• Coller des étiquettes et changer des couches !

    Coller des étiquettes et changer des couches !

    Après une première attaque dans les années 2008 à 2012, nous croyions que la sinistre attaque contre les personnels recrutés à bac+5 pour surveiller des siestes et changer des couches avait fait long feu et qu'il n'était plus question de confondre l'école maternelle avec un mode de garde pour enfants encore « dans leurs langes ».

    Cependant, je viens d'apprendre que la confusion, loin d'avoir disparu, a largement continué à progresser à bas bruit, sans effet d'annonce.
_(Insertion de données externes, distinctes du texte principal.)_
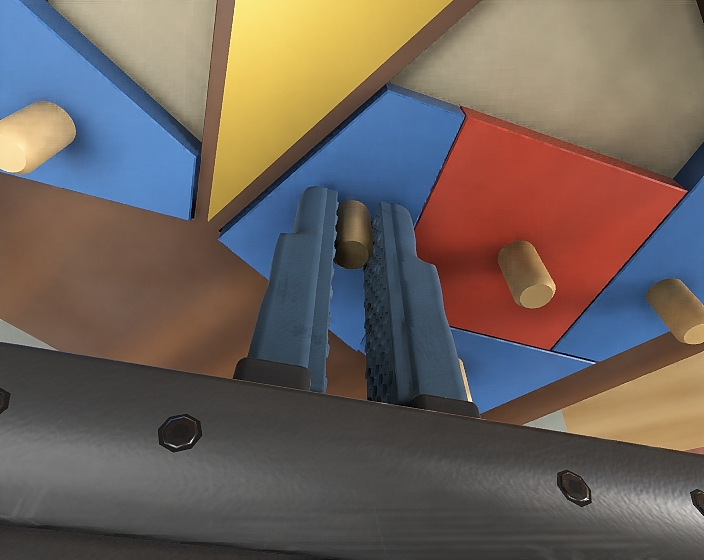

Tant et si bien que, dans certains départements, la DSDEN encourage désormais les inscriptions d'enfants encore porteurs de couches ou, encore mieux, sans couches mais incapables d'une maîtrise raisonnable de leurs sphincters !
    Il paraîtrait même que la mention qui stipulait qu'un enfant devait avoir acquis la propreté diurne a totalement disparu des textes officiels...

    J'avoue qu'en tant que directrice, on n'avait pas jugé bon de m'en informer directement, ce qui fait que j'ai dû finir ma carrière en hors-la-loi complète, refusant toute inscription d'enfant porteur de couches dans l'école maternelle que je dirigeais.
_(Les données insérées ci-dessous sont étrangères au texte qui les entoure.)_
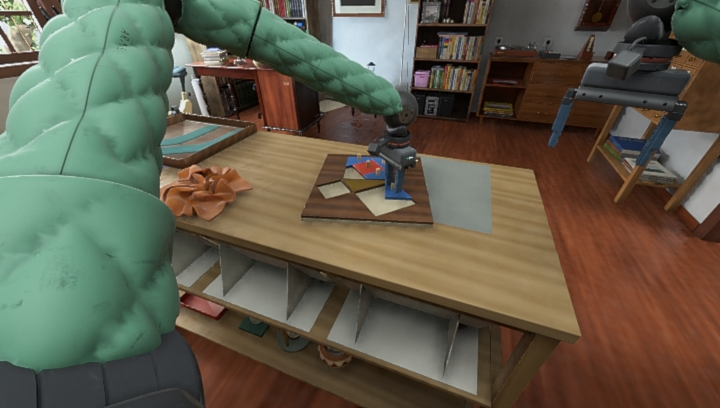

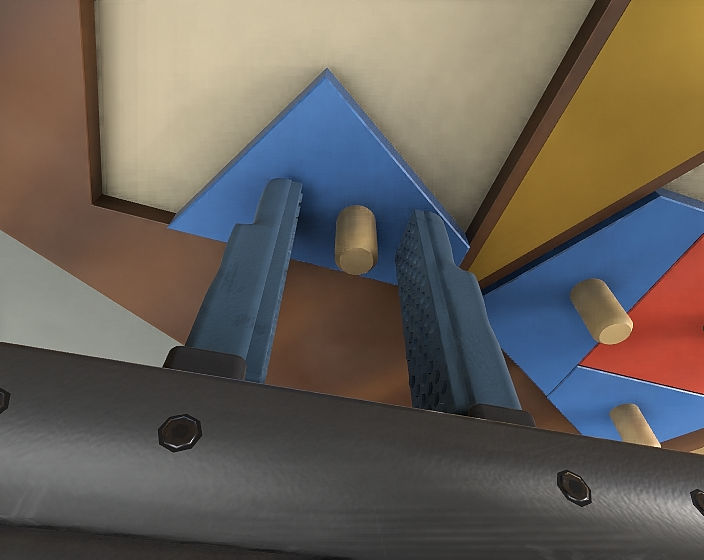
    Ce qui me semble encore plus fort que cet oubli, bien révélateur d'une communication difficile entre l'Institution et ses personnels, c'est que les syndicats d'enseignants  n'en aient pas fait état !

    Est-ce défendre les professeurs des écoles que de ne pas se battre quand on leur impose une charge supplémentaire, et non des moindres, entre deux collages d'étiquettes sur les cahiers de réussite des bambins dont ils ont la charge ? Quel est ce métier bizarre où, sans avoir eu aucune formation en puériculture, on impose des tâches qui n'ont jamais fait partie des missions qu'il accomplissait jusqu'alors ? Et je ne parle pas des personnels municipaux (ATSEM) qui eux aussi méritent un peu de respect et n'ont pas à être chargés de 30 enfants à laver et changer plusieurs fois par jour ! C'est bien la peine de revaloriser leur profession si, d'un autre côté, on s'acharne à les faire succomber sous la charge de travail...
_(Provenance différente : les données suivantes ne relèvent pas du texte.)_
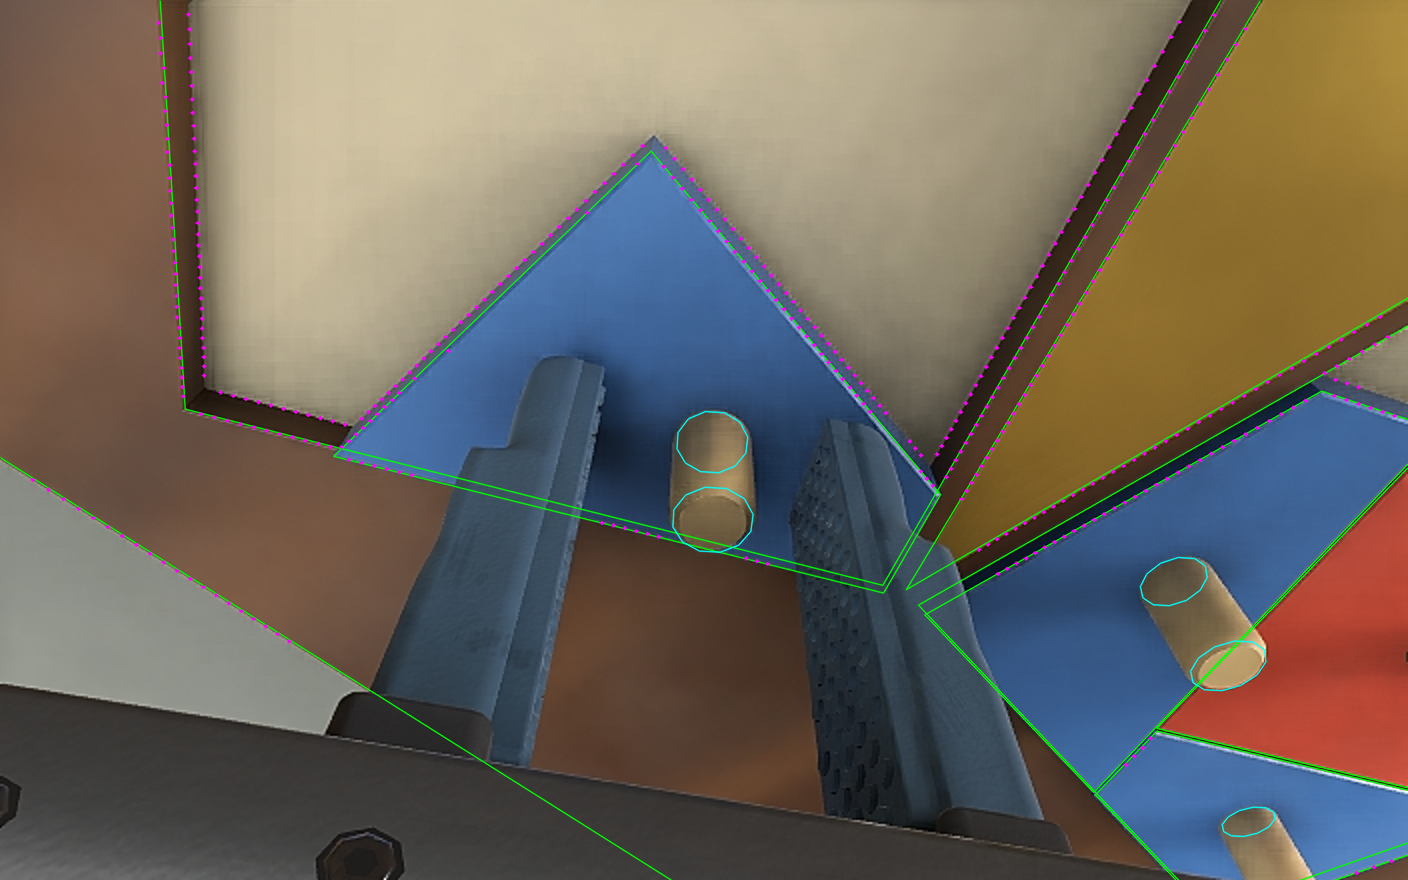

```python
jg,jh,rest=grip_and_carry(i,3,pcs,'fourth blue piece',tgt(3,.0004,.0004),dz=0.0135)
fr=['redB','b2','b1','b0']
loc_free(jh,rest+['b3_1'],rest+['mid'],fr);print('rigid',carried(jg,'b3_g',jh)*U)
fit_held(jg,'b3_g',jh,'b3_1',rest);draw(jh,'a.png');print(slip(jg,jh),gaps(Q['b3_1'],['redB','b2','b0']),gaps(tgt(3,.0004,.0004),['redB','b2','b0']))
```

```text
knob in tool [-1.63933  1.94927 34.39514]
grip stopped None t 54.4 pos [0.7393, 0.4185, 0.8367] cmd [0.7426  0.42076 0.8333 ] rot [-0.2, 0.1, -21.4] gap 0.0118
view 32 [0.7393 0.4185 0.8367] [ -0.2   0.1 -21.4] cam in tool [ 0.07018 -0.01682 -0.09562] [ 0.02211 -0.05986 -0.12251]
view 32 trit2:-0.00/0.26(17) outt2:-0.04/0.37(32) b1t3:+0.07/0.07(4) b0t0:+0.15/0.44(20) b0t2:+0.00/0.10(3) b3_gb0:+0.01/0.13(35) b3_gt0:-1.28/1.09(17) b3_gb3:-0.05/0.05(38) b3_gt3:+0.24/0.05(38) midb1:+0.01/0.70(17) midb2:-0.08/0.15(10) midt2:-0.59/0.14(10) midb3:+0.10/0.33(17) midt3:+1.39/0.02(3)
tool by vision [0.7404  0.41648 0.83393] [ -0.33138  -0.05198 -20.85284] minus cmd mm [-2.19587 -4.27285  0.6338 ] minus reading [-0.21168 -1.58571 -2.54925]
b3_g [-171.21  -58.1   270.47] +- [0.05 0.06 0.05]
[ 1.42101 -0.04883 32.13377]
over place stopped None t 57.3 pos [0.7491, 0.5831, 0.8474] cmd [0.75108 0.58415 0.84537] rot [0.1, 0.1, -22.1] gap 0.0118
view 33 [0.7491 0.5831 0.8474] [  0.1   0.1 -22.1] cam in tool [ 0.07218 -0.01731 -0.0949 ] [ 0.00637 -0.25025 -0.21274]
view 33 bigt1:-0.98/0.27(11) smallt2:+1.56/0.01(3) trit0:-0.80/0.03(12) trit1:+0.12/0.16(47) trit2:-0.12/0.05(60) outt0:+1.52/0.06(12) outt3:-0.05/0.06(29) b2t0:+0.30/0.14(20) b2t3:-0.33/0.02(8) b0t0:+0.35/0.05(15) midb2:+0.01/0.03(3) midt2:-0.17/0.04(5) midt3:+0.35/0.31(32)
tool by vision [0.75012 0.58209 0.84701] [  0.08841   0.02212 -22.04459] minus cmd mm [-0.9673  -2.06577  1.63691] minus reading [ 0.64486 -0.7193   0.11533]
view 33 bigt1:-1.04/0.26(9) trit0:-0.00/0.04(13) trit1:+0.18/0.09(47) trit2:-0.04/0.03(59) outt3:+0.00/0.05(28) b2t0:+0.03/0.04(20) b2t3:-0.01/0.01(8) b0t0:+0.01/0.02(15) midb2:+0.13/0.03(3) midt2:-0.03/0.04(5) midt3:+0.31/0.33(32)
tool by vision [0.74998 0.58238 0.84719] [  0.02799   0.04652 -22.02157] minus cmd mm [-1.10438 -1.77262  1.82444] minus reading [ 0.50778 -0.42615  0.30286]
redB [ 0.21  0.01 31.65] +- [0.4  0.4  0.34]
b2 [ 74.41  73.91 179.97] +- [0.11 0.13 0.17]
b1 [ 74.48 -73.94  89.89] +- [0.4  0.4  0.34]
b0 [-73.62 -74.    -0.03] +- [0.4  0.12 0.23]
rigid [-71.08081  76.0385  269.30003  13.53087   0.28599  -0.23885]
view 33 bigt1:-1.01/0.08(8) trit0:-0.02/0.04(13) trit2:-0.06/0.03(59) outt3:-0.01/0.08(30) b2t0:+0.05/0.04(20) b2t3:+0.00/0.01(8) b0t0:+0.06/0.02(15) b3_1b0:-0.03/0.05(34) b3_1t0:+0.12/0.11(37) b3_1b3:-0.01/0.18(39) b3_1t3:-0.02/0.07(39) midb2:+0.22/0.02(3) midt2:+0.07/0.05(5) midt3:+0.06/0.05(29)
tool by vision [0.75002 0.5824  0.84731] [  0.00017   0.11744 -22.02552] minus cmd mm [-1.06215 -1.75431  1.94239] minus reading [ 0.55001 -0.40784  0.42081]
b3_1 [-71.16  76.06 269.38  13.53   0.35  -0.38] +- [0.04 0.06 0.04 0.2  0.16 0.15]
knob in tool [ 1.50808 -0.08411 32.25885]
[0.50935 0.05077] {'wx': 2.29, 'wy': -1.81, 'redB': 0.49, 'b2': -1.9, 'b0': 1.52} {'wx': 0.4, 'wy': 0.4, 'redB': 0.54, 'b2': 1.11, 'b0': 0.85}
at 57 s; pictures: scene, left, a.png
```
    Quant à nos futurs élèves, comme je le disais déjà il y a bientôt deux ans dans Pour une École Maternelle du XXIe Siècle, je ne pense pas qu'il soit souhaitable qu'un enfant qui ne maîtrise pas encore ses sphincters soit inscrit en école maternelle. Surtout s'il n'a pas encore atteint l'âge de trois ans.

     Pour une École Maternelle du XXIe Siècle,
    Chapitre III : Qu'est-ce qu'une école maternelle ?
     (Extraits)

    L’accueil de ces moins de trois ans ne peut cependant se concevoir s’ils n’ont pas acquis la maîtrise de leurs sphincters. Cette restriction, nous la souhaitons en premier lieu pour nos élèves, mais également pour la défense du statut des professeurs des écoles et du personnel communal qui les accompagne lors des journées de classe.

    La structure des locaux et les effectifs de nos classes ne nous permettent pas d’accueillir dans de bonnes conditions des enfants portant une couche. Nous n’avons pas le personnel nécessaire pour pouvoir les laver et les changer, même dans des classes n’accueillant qu’une vingtaine d’enfants. C’est encore moins envisageable actuellement alors que celles-ci reçoivent fréquemment trente enfants et plus ! La seule tolérance acceptable, passé l’anniversaire de trois ans de l’enfant toutefois, devra être médicale. L’enfant atteint d’énurésie ou d’encoprésie devra alors être accompagné d’un Auxiliaire de Vie Scolaire jusqu’à ce qu’il ait atteint l’âge où il sera capable de se laver et se changer seul.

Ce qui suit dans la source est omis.